Whenever any letter is searched, the position is printed but it outputs "Name not found" the other 9 times since it is in a loop. I’m guessing my error lies in lines 8-14 – but I don’t understand how it prints both the statements when there is an else between them.
I so far changed it from my initial code:
List=[1,2,3,4,5,6,7,8,9,10,11]
for i in range(10):
List[i]=input("Enter a name: ")
name=input("Enter a name to be searched: ")
if name==List[i]:
print(i)
else:
print("Name not found.")
I added the for i in range(10): loop as it has to go thru all the indexes. If I don’t have the loop, it only outputs the position of the last name entered – so I figured looping it would help.
Answers:
The for loop will iterate across its entire range. I might suggest a while loop that includes a condition to stop early when the desired data is found. Only print out "not found" after you’ve searched the entire list.
i = 0
found = False
while i < len(List) and not found:
if name==List[i]:
print(i)
found = True
i = i + 1
if not found:
print("Name not found.")
It is because at the end of the for-loop the variable i is equal to its last value so 10 here. I think this is what you want (in a proper code):
values = []
for _ in range(10):
values.append(input("Enter a name: "))
name = input("Enter a name to be searched: ")
if name in values:
print("Position of name: ", values.index(name)) # starting from 0!
else:
print("Name not found.")
Explanations:
my_list.index(val) returns the first index of the element val in the list my_list
An implementation could be:
def index(my_list: List, val: Any) -> int:
"""Return the first index of value in the list and -1 if not found."""

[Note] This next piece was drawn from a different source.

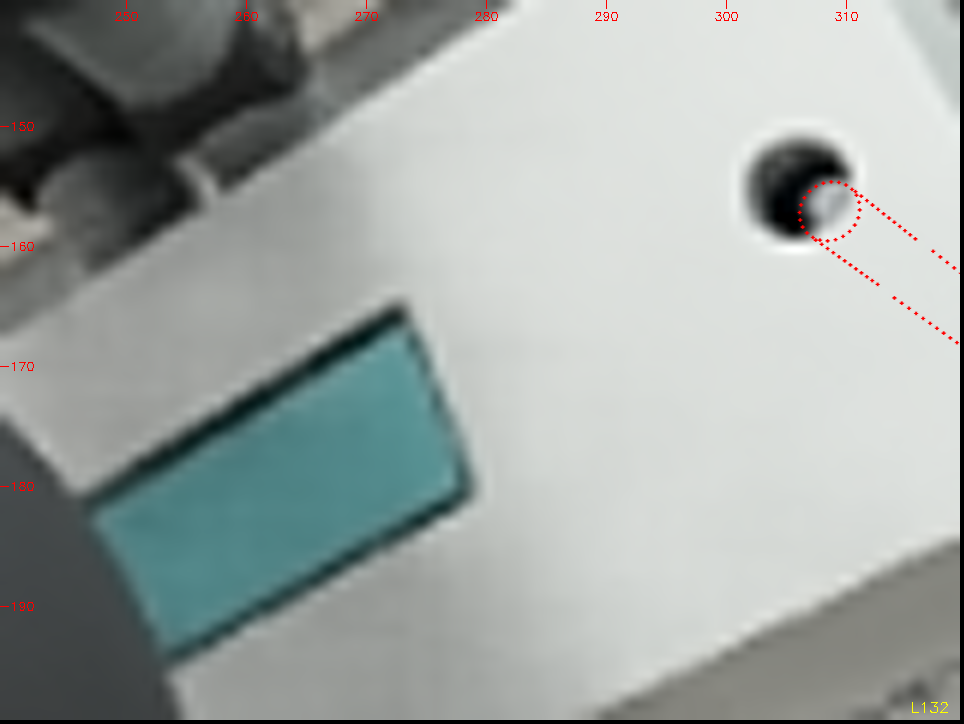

for i, elem in enumerate(my_list):
if val == elem:
return i
return -1
Chances are often good that Python already has a function or module that does what you want. In this case, index() does what you want.

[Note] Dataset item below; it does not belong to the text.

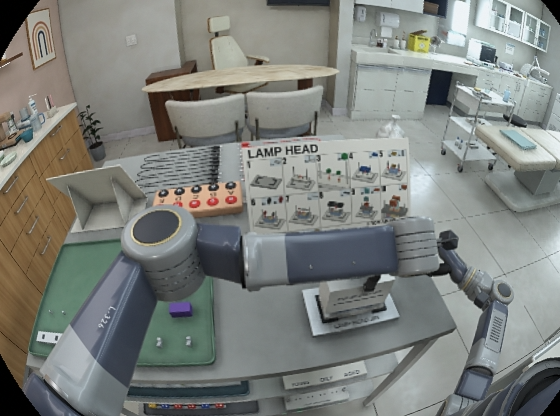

Here’s how that might work in your case:
mylist=[]
num = 10
for i in range(num):
mylist.append(input("Enter a name: "))
name=input("Enter a name to be searched: ")
try:
print("Position of name: ", mylist.index(name))
except:
print("Name not found.")
@jarmod suggested using a for/else loop, which will loop and if it doesn’t encounter a break, will do something with the else. So the below is a direct implementation of that:
List=[1,2,3,4,5,6,7,8,9,10,11]
for i in range(10):
List[i]=input("Enter a name: ")
name=input("Enter a name to be searched: ")
for i in range(10):
if name==List[i]:
print("Position of name: ", i)
break
else:
print("Name not found.")
However there are several changes that could be made:
# stay clear of using "List" which is only ever so slightly different
#from the reserved word "list"
my_list = []
# just a fancy syntax for I don't care what point of the loop I'm at, just
# iterate 10 times and do what I say.
for _ in range(10):
# append the names to the list
my_list.append(input("Enter a name: "))
find_name = input("Enter a name to be searched: ")

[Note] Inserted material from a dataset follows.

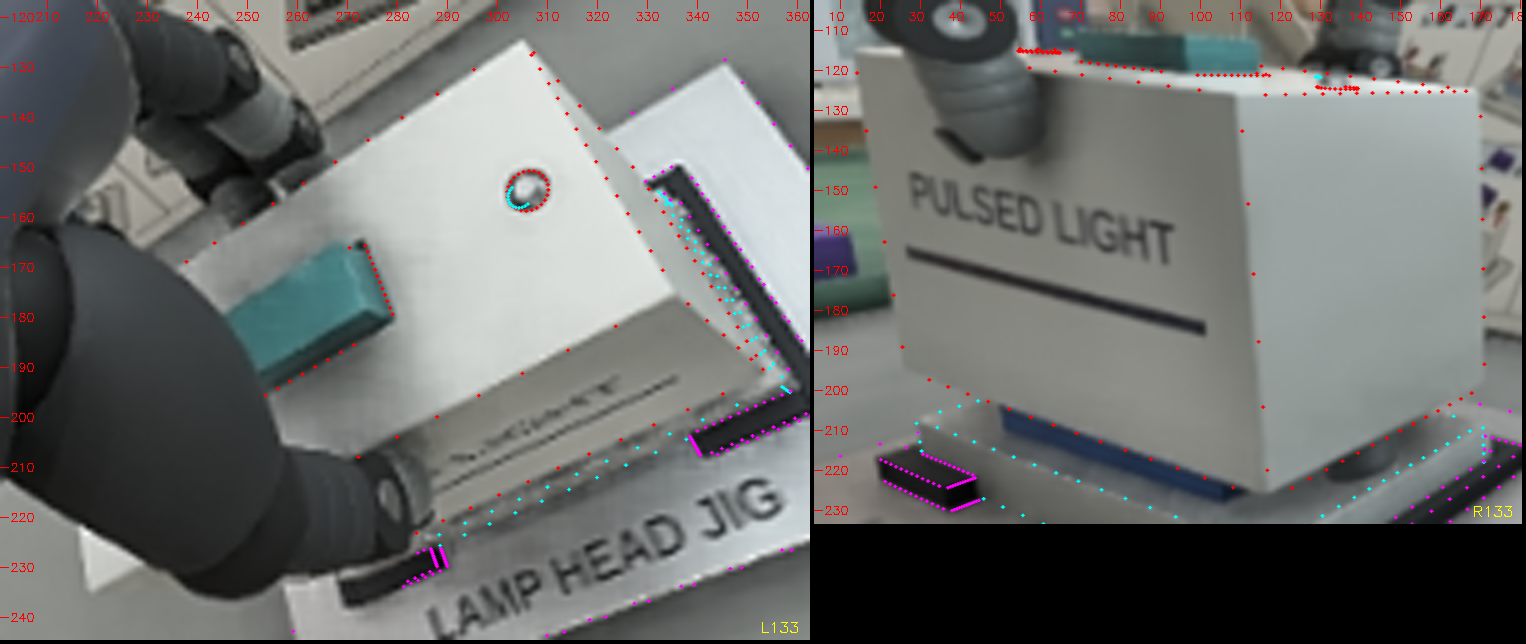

# for each name in my_list, show me the index and the content at that index
for i, name in enumerate(my_list):
# if the name is == to the name we want
if name == find_name:
print("Position of name: ", i)
# break out of the loop (which isn't a bad thing in python)
break
else:
# otherwise, print not found
print("Name not found.")
The list could go on – there are many ways to skin a cat.
You can use walrus operator (:=) within one line if else and index increment by 1 to avoid 0 position of the first name:
List = [input("Enter a name: ") for i in range(10)]
print("Position of name: ", List.index(name)+1) if (name := input("Enter a name to be searched: ")) in List else print("Name not found.")
# Enter a name: sam
# Enter a name: jill
# Enter a name: jack
# Enter a name: john
# Enter a name: paul
# Enter a name: chris
# Enter a name: tom
# Enter a name: jerry
# Enter a name: donald
# Enter a name: harry
# Enter a name to be searched: sam
# Position of name: 1
Or this (for readability):
List = [input("Enter a name: ") for i in range(10)]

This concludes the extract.